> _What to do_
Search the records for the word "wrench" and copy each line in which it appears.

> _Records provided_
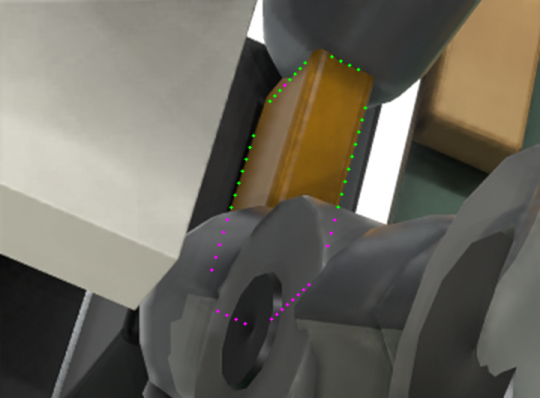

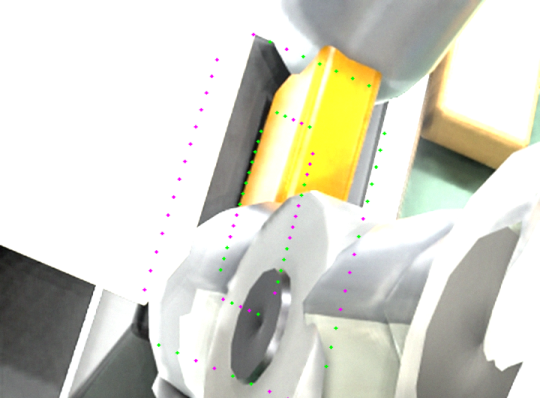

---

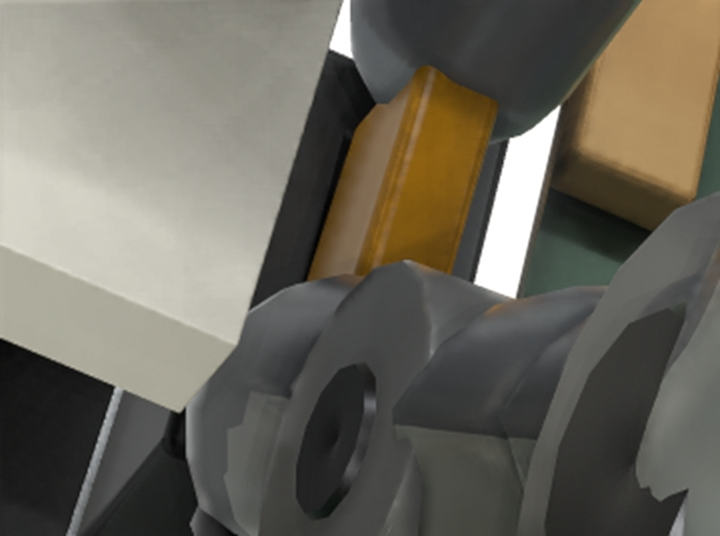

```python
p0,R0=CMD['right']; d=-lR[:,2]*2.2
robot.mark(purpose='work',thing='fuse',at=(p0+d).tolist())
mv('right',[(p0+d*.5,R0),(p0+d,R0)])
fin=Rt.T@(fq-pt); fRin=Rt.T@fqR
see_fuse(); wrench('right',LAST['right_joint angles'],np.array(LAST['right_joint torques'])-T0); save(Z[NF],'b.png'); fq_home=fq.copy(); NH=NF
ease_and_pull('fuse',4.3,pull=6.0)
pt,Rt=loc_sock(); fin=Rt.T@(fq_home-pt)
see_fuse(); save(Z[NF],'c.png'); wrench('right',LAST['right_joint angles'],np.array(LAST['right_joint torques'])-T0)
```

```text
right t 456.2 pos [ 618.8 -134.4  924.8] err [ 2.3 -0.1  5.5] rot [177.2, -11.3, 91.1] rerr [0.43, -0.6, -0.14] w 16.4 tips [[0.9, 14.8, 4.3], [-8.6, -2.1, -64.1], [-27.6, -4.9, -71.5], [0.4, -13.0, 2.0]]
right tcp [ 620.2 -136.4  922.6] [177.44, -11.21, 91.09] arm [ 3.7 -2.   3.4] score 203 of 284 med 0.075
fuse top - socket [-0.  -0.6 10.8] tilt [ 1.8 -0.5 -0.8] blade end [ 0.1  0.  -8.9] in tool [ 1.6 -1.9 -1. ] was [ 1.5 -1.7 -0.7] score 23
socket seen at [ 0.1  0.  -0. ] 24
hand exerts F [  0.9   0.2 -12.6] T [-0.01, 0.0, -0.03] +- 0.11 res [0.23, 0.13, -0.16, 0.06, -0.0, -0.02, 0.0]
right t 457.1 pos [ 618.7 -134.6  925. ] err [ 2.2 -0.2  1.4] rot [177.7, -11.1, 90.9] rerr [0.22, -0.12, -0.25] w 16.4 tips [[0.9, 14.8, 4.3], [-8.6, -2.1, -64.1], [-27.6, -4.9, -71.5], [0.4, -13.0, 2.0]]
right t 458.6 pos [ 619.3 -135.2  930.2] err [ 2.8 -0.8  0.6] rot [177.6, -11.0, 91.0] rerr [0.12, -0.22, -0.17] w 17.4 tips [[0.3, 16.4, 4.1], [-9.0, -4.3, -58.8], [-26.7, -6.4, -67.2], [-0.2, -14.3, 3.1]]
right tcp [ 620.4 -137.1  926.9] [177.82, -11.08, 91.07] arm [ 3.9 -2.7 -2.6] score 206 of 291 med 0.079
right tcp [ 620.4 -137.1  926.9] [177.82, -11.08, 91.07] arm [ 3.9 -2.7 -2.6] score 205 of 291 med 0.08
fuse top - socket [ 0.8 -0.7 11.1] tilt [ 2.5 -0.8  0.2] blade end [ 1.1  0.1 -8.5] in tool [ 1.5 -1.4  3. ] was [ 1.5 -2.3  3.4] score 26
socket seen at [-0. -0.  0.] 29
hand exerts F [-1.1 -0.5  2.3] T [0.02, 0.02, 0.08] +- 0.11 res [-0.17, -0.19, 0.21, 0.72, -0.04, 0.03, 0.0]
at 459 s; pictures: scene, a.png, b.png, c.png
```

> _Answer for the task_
see_fuse(); wrench('right',LAST['right_joint angles'],np.array(LAST['right_joint torques'])-T0); save(Z[NF],'b.png'); fq_home=fq.copy(); NH=NF
see_fuse(); save(Z[NF],'c.png'); wrench('right',LAST['right_joint angles'],np.array(LAST['right_joint torques'])-T0)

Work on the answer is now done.